Don Lorenzo se lamentaba de cada día que pasaba, y lo despedía aferrándose a cada momento, para que no llegara su fin. Los preparativos para la marcha hacia Tenochtitlan se aceleraban con la misma rapidez con que se le escapaban las horas. Los cañones y los serpentines listos para el disparo; las lombardas y los arcabuces limpios y con la pólvora y la mecha a punto; las espadas pulidas; las ballestas con sus saetas de punta de cobre y sus astiles; las lanzas, las rodelas; y los hombres y los caballos, recuperados del cansancio y de las heridas.

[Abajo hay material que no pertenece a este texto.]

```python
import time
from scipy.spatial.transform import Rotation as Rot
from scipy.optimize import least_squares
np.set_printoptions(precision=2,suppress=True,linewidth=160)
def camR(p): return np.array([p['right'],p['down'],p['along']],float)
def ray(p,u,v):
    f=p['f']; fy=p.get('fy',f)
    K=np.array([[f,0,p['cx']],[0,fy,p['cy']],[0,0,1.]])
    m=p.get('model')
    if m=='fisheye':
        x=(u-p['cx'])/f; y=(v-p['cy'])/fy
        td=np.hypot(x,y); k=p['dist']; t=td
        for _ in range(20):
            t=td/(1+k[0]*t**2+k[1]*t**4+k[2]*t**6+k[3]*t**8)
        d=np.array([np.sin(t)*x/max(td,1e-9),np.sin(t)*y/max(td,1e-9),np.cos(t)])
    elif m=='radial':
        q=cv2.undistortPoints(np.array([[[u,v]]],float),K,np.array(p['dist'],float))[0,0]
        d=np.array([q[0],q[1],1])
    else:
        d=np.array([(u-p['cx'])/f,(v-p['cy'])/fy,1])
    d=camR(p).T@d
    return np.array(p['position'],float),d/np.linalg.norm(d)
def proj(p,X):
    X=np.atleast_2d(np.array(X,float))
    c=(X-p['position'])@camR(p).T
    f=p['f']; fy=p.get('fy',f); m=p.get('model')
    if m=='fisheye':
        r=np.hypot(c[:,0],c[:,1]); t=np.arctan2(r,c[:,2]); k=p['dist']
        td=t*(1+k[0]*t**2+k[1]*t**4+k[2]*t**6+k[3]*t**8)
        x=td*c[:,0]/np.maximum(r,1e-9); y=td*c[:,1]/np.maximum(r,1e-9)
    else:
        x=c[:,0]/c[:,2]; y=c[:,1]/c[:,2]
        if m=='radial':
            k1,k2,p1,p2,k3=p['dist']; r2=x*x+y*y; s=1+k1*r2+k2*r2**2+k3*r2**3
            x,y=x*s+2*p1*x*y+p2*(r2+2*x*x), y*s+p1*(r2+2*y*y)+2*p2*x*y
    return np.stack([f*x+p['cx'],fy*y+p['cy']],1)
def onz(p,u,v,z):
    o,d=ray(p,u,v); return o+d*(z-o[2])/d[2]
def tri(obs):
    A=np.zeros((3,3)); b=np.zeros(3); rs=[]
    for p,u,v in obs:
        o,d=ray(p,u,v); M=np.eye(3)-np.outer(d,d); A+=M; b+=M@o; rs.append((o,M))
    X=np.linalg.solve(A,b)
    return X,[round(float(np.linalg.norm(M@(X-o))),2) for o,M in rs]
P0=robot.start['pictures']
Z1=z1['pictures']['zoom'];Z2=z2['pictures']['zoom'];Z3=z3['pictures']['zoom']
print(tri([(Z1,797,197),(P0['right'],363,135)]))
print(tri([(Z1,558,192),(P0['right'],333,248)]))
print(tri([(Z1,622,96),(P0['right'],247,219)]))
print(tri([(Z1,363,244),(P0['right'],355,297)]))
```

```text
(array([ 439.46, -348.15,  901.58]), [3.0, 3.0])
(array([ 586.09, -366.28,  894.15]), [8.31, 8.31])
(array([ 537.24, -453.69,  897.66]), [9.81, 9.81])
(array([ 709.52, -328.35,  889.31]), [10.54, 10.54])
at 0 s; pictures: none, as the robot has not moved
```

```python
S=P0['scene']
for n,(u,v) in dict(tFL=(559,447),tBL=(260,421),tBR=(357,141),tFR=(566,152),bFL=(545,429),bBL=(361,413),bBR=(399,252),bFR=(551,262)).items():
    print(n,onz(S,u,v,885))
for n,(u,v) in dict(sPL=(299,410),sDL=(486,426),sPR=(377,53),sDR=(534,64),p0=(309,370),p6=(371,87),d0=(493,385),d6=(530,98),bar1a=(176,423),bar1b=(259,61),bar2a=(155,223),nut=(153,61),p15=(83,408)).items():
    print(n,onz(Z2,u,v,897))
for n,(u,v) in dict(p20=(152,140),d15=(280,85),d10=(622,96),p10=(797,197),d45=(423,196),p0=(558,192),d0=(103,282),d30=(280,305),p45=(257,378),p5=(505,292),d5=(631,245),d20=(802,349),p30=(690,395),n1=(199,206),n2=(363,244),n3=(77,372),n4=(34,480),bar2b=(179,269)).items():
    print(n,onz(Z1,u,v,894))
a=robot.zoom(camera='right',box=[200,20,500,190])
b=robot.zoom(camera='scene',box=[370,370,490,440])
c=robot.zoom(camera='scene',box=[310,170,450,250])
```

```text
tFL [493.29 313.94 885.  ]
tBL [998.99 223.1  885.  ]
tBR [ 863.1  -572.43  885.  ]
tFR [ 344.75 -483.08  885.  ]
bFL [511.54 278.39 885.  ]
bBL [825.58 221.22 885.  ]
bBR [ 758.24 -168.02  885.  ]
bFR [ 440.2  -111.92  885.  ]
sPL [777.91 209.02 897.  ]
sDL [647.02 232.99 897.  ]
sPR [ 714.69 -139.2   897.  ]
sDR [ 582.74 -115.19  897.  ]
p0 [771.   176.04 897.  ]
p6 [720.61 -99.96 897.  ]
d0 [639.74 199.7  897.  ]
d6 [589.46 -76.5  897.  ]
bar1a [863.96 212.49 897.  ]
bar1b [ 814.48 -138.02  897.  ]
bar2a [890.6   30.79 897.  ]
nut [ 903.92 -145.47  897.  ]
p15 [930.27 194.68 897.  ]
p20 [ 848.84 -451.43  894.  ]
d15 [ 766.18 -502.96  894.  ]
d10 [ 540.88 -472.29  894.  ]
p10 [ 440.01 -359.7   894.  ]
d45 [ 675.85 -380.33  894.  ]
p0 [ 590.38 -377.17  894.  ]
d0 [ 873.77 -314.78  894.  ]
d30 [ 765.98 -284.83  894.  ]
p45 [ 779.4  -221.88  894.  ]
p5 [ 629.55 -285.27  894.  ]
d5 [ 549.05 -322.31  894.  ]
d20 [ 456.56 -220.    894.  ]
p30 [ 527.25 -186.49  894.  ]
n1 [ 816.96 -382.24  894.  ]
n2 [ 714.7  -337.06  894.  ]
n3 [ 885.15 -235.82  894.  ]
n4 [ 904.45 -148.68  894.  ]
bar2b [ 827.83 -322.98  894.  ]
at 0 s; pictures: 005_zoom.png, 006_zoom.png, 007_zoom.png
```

Juan de los Santos le insistía en que solicitara la licencia, le hablaba de Zafra, de la bondad de las tierras que heredó de su padre, del vino que les esperaba en las tinajas, del jamón y del chorizo que compraban en Monesterio, de la feria y de los melones de la Plaza Chica, de los dulces que las monjas clarisas regalaban a los señores de El Torno cada Navidad. Pero su deber estaba con sus hombres, aunque la querencia le atrajera hacia las raíces que dejó por no aceptar una boda envenenada.
El día antes de la marcha hacia la capital de los mexicas, las mujeres partieron a Cempoal. Don Lorenzo llamó a su mozo de espuela y le dio instrucciones para el camino.
– Un pelotón irá con vosotros. Que nadie se separe de ti hasta que lleguéis a Cempoal. Allí esperaréis mi regreso. Cuida de ellos. Después, volveremos a casa.
Don Lorenzo cabalgó junto a la comitiva hasta que atravesaron el río donde vio a la princesa por primera vez, se bañaba junto a un guerrero que después sería condenado a la horca por asesinar a un capitán. En aquellos días, doña Beatriz llevaba en su vientre al hijo que ahora se aferraba a su espalda. Jamás hubiera pensado que, algún día, aquella joven que reía a carcajadas se convertiría en su esposa. Le llamó la atención el color de su piel, apenas parecía una india, más bien se diría que se trataba de una mora nacida de un cristiano, una morena clara que se mantenía en el agua como los peces.